Krotewytsch wies darauf hin, dass der neu ernannte kommissarische Leiter des SBU über einen guten Ruf verfügt. Doch Maljuk bleibt eine wichtige Figur im Sicherheitssektor.

Wer wird den SBU leiten?

Unter den möglichen Kandidaten für das Amt des SBU-Chefs werden am häufigsten Generalmajor Jewhen Chmara und Oleksandr Poklad genannt. Sie verfügen über umfassende Erfahrungen in der Gegenspionage. Serhij Filimonow betonte, dass es wichtig sei, die Einheit des Dienstes zu bewahren und dessen Professionalität unter kritischen Bedingungen zu unterstützen.

Schmyhal könnte neuer Energieminister werden

Derzeit, nach Korruptionsskandalen im Energiesektor, ist die Frage des Vertrauens in die Verwaltung in diesem Bereich kritisch geworden. Es gibt die Hoffnung, dass der neue Energieminister ein systemischer Manager wird, der in der Lage ist, komplexe Krisen zu bewältigen. Roman Pohorilyi wies darauf hin, dass die Ernennung von Schmyhal ein Signal für die Bereitschaft des Staates zur Lösung von Problemen in diesem Bereich ist.

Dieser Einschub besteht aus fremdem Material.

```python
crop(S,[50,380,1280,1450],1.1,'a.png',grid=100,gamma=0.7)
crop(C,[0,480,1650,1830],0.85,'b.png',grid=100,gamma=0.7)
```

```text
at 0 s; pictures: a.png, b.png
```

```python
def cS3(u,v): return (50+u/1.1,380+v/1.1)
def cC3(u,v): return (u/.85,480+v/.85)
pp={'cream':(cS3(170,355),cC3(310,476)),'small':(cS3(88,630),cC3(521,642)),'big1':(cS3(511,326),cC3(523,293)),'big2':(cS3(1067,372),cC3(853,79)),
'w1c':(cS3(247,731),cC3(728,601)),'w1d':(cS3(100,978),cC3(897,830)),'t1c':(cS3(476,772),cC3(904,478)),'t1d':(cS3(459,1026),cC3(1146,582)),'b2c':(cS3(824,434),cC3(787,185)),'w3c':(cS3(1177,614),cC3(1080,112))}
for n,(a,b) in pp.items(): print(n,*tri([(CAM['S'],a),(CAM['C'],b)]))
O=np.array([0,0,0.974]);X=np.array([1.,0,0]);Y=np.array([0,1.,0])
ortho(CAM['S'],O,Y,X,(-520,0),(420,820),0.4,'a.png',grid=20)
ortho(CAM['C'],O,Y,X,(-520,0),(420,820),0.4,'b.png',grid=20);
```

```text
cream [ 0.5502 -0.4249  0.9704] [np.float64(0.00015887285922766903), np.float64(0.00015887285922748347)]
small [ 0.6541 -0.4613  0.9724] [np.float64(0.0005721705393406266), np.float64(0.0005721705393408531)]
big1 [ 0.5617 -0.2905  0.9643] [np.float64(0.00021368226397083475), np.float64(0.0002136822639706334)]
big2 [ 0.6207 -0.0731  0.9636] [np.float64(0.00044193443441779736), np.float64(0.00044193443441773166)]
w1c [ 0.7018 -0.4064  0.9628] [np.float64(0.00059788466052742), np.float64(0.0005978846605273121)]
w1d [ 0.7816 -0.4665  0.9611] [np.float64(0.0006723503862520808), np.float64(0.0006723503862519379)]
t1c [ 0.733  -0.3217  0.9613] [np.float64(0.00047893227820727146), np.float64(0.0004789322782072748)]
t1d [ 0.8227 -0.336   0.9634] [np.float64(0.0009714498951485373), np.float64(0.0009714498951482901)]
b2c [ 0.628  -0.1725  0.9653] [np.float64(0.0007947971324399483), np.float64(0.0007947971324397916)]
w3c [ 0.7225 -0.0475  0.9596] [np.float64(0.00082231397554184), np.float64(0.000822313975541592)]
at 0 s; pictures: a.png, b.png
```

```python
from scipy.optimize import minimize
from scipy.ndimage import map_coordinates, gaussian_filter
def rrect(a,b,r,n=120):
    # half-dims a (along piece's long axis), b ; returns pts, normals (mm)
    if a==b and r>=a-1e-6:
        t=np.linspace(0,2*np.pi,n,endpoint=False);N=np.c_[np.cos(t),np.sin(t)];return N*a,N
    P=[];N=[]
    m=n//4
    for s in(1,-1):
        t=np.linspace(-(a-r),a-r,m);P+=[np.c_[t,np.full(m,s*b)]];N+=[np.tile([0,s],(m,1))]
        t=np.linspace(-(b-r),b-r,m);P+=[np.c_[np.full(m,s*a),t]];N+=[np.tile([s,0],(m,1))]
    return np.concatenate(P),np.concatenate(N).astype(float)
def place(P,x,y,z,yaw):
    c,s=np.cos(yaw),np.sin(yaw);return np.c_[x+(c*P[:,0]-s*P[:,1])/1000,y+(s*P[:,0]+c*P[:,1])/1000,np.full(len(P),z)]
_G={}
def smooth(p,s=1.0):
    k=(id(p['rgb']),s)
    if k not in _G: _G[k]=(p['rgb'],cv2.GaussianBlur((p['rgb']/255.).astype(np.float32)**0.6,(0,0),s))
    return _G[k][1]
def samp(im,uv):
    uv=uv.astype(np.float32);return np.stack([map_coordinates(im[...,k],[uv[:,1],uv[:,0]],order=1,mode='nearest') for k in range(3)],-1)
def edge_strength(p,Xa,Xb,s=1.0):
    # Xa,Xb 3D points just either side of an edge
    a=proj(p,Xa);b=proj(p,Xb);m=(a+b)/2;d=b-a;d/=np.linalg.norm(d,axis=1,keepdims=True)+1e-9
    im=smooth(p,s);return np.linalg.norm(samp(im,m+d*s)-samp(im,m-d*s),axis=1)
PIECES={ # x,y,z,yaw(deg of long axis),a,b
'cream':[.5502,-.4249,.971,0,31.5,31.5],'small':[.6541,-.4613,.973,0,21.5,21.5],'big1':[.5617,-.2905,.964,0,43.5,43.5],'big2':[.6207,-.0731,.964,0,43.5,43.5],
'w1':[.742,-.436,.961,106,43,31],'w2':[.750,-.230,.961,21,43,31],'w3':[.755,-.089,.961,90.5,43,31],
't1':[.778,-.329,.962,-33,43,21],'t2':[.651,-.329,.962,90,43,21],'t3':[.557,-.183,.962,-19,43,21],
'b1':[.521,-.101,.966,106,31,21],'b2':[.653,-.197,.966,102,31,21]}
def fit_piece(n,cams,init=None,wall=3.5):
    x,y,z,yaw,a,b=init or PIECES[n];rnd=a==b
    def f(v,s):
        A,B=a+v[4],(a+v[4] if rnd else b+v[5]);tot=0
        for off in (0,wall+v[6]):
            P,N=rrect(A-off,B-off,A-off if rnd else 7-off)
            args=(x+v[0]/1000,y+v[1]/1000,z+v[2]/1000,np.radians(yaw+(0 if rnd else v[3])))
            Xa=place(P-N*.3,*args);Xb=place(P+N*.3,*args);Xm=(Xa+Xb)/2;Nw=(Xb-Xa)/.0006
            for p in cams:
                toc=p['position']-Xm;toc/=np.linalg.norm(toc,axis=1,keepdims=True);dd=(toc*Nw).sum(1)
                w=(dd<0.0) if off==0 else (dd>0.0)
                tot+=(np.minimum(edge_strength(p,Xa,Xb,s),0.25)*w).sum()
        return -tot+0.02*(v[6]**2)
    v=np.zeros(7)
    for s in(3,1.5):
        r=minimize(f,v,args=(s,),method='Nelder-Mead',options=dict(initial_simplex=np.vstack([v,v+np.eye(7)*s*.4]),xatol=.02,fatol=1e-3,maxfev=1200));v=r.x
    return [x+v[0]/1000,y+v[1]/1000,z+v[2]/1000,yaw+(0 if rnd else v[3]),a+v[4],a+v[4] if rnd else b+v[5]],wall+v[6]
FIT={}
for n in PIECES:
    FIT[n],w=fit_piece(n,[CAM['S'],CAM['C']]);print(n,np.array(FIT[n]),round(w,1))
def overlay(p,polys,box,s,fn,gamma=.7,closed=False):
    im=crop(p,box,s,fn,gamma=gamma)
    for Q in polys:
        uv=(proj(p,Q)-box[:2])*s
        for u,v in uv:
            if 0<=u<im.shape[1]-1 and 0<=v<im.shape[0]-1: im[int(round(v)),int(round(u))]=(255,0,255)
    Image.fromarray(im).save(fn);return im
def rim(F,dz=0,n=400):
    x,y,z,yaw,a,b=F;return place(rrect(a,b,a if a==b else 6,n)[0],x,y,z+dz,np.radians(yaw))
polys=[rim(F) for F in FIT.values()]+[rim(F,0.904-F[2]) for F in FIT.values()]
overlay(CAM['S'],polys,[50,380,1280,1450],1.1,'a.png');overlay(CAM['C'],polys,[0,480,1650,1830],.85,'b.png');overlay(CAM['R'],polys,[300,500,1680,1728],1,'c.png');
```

Die Entlassung von Syrsky wird nicht stattfinden

Trotz personeller Veränderungen erinnerte Wolodymyr Selenskyj daran, dass Oleksandr Syrsky weiterhin Chef des Oberkommandos bleibt. Dies hängt mit der Notwendigkeit der Stabilität im Verhandlungsprozess zusammen.

„Ich denke, dass die Entscheidung über den Austausch schon lange getroffen wurde.“

Experten betonen, dass es in der gegenwärtigen Lage wichtig ist, Stabilität in der Führung der Streitkräfte zu bewahren.

Insofern erfordert die Situation dringend Reformen in den Streitkräften, da sich mittlerweile zahlreiche Probleme angesammelt haben, die eine schnelle Lösung erfordern. Roman Pohorilyi betonte, dass das Land tiefgreifende Reformen benötigt, die die Managementsysteme und menschlichen Ressourcen berücksichtigen, da das Ignorieren dieser Aspekte zu weiterem Chaos an der Front führen könnte.